Categories
Uncategorized

Medication

Medications for children with autism | Raising Children Network

My journey with medication began when I was 18 years old. Fresh off a turbulent manic episode I was introduced to psychotropic medication. Mood stabilizers. Anti-psychotics. Depakote. Seroquel. Klonapin. Lithium.

I was on such a high dose that I slept through most of the day. When I was awake I felt groggy. I felt like a shell of myself. I didn’t feel creative. I didn’t feel spontaneous.

Yet that was the price I believed I had to pay to stay out of the hospital. My first manic episode was costly. I had to leave college. I didn’t know if I would be able to go back. So I was willing to try anything to get my life back to normal.

Slowly I tapered off certain medications. I eventually I was on a manageable dose of Lithium. But I still didn’t feel like myself. I felt like a zombie. So I would use alcohol and marijuana to feel “alive”. To feel different. The marijuana especially would send me into another frame of mind. Eventually the high THC content of potent weed would trigger a manic episode.

That cycle would continue for most of my twenties. Eventually my mania would lead me to jail.
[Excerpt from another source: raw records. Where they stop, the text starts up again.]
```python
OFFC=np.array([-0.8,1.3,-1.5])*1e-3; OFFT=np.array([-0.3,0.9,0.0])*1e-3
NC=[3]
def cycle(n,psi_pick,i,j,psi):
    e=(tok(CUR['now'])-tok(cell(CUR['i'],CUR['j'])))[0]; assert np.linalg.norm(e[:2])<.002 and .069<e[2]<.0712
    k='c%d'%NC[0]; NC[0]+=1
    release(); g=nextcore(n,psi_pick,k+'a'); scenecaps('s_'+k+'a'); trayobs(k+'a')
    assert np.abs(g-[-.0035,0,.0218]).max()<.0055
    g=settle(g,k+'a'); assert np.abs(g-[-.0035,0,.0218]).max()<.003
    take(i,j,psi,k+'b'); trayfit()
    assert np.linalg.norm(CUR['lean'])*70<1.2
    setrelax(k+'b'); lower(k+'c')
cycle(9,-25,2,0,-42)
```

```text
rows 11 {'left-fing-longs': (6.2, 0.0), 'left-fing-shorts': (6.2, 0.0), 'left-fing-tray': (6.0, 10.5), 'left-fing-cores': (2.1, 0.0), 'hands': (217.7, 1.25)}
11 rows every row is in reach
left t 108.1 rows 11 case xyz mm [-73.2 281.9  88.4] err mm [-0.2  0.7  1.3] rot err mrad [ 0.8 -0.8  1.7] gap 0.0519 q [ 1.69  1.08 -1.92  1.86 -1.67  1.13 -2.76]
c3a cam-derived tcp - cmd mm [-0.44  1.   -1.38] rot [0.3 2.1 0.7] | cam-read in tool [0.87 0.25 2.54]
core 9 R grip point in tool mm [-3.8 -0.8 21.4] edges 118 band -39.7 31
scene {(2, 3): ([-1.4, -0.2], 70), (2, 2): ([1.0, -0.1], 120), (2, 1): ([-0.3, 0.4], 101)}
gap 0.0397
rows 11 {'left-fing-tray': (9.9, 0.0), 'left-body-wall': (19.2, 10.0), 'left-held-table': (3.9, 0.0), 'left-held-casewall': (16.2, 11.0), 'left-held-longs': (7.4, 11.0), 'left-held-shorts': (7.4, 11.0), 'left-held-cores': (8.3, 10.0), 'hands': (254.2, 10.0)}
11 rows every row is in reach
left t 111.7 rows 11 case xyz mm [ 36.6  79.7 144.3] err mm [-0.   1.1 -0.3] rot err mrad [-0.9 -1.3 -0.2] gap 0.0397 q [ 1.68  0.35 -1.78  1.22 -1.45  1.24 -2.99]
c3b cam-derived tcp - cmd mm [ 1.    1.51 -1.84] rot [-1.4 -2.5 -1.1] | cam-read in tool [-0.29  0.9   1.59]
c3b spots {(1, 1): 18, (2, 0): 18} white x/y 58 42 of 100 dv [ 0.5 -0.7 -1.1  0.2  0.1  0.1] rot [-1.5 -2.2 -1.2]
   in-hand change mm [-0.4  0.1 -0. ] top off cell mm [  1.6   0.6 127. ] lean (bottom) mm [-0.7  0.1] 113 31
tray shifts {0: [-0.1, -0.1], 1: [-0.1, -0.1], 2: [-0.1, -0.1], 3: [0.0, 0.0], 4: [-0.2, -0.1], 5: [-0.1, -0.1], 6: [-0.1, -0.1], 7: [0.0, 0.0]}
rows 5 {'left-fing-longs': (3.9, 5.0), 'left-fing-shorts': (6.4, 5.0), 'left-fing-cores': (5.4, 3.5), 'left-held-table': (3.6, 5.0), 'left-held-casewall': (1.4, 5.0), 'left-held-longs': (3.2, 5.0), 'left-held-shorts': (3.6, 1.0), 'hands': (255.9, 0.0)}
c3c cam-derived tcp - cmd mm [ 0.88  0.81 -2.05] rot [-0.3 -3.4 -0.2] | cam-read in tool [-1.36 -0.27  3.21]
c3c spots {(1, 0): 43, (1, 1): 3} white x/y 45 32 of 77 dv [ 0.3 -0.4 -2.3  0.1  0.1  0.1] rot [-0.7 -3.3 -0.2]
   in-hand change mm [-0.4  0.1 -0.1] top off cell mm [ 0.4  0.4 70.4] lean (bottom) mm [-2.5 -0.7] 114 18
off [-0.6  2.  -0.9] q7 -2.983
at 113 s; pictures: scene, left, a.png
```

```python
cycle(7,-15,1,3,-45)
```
It seemed like jail was the one place where the medication had a chance to work effectively. I was in a controlled environment for weeks. Months sometimes. Years. I was off all other substances.

It was in jail in 2012 when I was finally able to get off Lithium. I began taking Depakote instead. A milder mood stabilizer. I felt leaps and bounds better. But it still had some side effects. I still didn’t feel that creative spark. It affected my libido. In some ways I still felt emotionally numb.

I dealt with these side effects for seven years. I was still able to thrive in spite of them. But they did cause a ripple effect in my life, especially in my marriage, that eventually couldn’t be ignored. I won’t blame my actions solely on the medication. But it did have a real effect.

When I was locked up again after the last episode and the “incident”, I ended up being put on Seroquel and Trazodone. For the first time since I was 18 I was completely off mood stabilizers. The medicine I was put on helped me sleep and were in the anti-psychotic category.

I realize today that my main issue has always been with psychosis. Yes, I have bipolar disorder. But my mood is fairly consistent. It is only when I allow myself to spiral into mania when I get in trouble.

The medicine helps keep the intrusive thoughts at bay. The I’m-Jesus-it’s-the-end-of-the-world-thoughts. The conspiracy-theory-Illuminati-CIA thoughts. Sure, I might still have certain ideas about the world. But I can shut the faucet off. I don’t follow these ideas down never-ending rabbit holes.

Sometimes I feel like I’m seeing the world with a new set of eyes. I can actually feel. I can appreciate the beauty of the stars twinkling next to the moon. I can feel the sadness from missing my wife and son. I can experience the love of God in a way I haven’t in the past. I can feel grateful for all the positive developments in my life today.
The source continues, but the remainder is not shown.